A day came along — the day that I’m remembering now — when my father took me to the zoo. The zoo in our town was poor and broken, and its prize animal, a giant Strix, was kept in a cage so small that the creature couldn’t stand up properly. The creature kept looking at me through the bars, and it seemed to me that it was trying desperately to tell me something — that the two of us were the same, this Strix and I: that we were both sad, wild, perfect things.
“That’s what you’ll grow up to be, Tiny-girl, if you don’t learn to obey me,” my father said. “You’ll be a wild thing that belongs in a cage. You behave like a wild animal already. You take after your mother.”
The creature looked so sad to me. It licked its skin and so did I. It began to howl, and I, to scream. My father tried to pull me away, but I resisted. I scratched and bit. Soon the zookeeper came running. He had seen this kind of behavior before and came prepared, brandishing his paddle and swatting me several times before I fell silent and collapsed. My father carried me home and took me into a room without a lamp. “I’m going to fix you good,” he said, and began to paddle me just as relentlessly as the zookeeper had paddled me. And although my mother was meek by nature, and typically did what she was told by my father, that night she flew to my side and defended me, so ferociously that my father fell to the ground, his mouth and eyes trapped in a permanent rictus of surprise. Then my mother snatched me up and fled with me straight into the gloaming, with only the blood-red moon to guide us. At first she was so agitated that she found the strength to carry me along in her arms as we ran, and when I grew too heavy for her to carry, she held me by the hand and pulled me along, so fast that my feet barely touched the ground; but as her excitement waned, and her stamina gave out, our pace grew slower and more labored. Soon her steps grew so slow and heavy that it felt to me as if my mother’s feet must be sinking into the ground with each step. It took all my strength to pull her out again and to drag her forward. Her hand, dry and scaled from her chronic ornithosis, began to feel like a wooden claw.

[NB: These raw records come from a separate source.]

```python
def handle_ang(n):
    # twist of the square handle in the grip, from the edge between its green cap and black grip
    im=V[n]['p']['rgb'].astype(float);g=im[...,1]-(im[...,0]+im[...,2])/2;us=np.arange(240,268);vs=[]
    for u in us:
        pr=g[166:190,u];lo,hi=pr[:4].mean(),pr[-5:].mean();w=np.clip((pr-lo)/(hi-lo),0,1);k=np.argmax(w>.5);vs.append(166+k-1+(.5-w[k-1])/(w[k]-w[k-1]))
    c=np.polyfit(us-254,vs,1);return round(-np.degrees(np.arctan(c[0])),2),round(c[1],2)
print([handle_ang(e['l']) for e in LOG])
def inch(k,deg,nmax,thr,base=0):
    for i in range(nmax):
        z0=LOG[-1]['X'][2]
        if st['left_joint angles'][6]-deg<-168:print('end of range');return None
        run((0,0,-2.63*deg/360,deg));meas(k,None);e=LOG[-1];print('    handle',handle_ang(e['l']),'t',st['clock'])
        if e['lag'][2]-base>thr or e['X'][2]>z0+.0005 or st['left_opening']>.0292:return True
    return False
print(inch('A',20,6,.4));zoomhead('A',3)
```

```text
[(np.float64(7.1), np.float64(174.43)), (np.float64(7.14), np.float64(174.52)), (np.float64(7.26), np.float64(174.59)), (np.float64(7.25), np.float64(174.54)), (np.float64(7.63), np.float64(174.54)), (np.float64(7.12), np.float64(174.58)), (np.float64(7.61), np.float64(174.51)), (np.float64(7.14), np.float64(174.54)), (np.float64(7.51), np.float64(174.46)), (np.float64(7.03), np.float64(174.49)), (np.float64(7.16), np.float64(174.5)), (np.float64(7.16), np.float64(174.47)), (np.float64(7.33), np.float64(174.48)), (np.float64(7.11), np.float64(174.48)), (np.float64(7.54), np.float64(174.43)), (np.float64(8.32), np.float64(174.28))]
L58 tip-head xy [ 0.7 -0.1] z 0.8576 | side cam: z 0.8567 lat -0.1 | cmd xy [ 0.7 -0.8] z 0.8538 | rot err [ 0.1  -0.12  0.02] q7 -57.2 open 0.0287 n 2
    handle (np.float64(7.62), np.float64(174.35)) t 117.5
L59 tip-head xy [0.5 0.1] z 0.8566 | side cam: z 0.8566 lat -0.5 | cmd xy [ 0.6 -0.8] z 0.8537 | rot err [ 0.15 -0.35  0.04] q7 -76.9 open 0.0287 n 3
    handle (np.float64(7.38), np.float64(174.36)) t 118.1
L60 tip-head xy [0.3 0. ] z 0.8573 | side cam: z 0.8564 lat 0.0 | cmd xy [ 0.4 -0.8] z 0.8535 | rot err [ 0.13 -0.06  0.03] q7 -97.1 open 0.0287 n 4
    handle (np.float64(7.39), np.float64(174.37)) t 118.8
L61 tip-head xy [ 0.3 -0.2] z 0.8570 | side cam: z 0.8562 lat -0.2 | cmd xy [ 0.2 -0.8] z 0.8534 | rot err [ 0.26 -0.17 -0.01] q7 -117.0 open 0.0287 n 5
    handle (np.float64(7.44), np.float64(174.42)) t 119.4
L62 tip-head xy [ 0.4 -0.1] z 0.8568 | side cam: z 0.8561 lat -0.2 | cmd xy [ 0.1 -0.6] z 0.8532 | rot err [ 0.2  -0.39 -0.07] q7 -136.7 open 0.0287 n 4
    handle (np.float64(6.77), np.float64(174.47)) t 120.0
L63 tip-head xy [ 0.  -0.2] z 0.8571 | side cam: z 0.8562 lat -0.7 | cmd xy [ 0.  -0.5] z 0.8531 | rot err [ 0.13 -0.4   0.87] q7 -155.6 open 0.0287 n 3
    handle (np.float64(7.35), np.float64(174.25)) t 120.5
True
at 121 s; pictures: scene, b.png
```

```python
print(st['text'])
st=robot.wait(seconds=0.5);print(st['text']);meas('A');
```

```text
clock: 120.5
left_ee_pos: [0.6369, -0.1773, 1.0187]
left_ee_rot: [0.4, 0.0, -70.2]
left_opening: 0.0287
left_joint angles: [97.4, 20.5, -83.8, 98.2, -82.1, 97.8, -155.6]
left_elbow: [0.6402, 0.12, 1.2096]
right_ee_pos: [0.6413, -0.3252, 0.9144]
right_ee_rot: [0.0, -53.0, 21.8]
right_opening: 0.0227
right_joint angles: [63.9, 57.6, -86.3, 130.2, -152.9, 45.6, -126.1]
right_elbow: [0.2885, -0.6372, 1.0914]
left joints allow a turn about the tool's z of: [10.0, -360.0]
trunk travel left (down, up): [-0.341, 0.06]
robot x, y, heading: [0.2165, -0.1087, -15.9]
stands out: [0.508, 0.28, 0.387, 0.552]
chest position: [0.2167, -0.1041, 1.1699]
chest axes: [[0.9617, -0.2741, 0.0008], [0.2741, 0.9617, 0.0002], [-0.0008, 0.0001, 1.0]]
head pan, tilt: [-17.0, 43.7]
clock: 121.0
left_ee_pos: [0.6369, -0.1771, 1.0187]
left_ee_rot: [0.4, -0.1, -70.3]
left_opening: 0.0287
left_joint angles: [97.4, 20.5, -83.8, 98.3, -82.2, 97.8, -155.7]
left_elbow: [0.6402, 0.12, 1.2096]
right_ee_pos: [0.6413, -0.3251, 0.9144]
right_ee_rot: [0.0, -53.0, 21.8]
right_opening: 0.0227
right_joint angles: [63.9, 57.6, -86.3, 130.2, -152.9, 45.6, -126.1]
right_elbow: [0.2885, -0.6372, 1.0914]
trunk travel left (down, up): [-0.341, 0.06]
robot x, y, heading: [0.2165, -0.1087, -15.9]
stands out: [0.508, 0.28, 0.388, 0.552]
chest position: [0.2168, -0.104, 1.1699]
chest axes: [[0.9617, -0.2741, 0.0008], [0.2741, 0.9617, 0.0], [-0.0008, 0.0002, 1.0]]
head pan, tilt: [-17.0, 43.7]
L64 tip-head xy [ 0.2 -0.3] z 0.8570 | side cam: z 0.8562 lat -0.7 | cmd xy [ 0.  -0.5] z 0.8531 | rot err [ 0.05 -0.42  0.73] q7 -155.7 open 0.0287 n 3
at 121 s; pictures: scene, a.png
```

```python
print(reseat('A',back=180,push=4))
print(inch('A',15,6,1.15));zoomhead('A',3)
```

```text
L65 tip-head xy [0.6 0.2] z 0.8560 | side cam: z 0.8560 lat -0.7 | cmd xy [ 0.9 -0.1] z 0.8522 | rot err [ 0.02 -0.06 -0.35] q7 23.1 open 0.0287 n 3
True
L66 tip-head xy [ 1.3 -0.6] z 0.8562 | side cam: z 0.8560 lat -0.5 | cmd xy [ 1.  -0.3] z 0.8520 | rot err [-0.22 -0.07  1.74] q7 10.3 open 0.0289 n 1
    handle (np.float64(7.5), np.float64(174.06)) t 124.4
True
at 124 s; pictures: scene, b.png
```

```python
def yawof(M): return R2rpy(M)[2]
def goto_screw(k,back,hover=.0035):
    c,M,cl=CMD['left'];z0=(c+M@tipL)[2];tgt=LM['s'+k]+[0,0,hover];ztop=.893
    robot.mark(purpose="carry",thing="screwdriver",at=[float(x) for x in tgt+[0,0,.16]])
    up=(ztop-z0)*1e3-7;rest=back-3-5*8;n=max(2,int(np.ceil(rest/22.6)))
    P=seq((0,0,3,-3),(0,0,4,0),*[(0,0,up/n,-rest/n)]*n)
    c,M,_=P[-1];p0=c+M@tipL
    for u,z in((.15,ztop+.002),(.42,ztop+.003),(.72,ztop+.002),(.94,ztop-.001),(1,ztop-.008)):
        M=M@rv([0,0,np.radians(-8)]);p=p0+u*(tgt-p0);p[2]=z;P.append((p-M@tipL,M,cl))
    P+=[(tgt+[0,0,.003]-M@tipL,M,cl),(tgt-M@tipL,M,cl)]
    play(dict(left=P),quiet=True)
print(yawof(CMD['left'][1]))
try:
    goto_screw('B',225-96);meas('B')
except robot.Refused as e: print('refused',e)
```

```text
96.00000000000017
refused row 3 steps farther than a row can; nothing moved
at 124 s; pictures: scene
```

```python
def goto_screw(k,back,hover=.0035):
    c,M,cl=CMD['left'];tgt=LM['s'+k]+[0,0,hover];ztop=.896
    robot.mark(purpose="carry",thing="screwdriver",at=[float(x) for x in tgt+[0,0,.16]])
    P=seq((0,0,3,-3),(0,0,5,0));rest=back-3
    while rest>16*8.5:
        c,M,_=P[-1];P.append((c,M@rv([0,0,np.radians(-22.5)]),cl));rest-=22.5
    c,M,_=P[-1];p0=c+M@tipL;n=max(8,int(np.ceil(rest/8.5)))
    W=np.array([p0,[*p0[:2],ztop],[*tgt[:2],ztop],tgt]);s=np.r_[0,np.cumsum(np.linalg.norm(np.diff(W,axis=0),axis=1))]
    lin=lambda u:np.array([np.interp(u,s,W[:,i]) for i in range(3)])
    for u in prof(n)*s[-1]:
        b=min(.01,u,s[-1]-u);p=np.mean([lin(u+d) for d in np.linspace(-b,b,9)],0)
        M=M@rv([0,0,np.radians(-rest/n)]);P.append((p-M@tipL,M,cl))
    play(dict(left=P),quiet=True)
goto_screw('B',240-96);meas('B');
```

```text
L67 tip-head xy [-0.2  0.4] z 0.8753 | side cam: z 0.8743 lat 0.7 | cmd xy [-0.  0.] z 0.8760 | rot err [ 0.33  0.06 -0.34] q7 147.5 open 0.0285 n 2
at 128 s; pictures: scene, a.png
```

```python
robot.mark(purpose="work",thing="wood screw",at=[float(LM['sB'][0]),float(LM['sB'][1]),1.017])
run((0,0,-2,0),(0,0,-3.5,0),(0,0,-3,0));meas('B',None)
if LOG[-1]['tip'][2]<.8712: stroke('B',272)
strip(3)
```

“Ma, come on!” I whispered. She let go of my hand. “Ma?” I said.
My mother didn’t answer. She gestured mutely toward her feet. Is it true that her long toes were burying themselves in the ground, so deeply that she could no longer take a step? Do I honestly remember seeing her two feet rooting themselves to the spot? Did her skin really become hard and rough all over, like a tree? Were there really spring-green leaves spilling forth from her fingertips? Or has my adult mind painted the memory of this night in such unlikely colors as a way to assuage my guilt for leaving her? I could hear men shouting and dogs barking, coming closer. Ahead I could see the tangled thicket. The wind in the trees sounded like the voices of women singing in chorus, and their voices were filled with glottal embellishments, as if sung by throats made of wood. The music urged me forward. And so I left my mother, and went on without her. I wasn’t afraid because the trees took care of me, and brooded and bent over me, and sang to me their melancholy songs, and fed me, and gave me succor, until the Bird of the Wood found me and took me home with her and taught me to trust the sound of my own voice.
But now I can’t understand why such a strange story should come flooding over my thoughts just as I’m driving home from the clinic in my little car. I’m so overcome by my own memories that I need to pull over and park, and I spend the next several minutes practicing my breathing exercises, while listening to the lovely cold relentless beauty of Cantus Arcticus by Rautavaara, a recording of which I always keep in my car, for times such as these.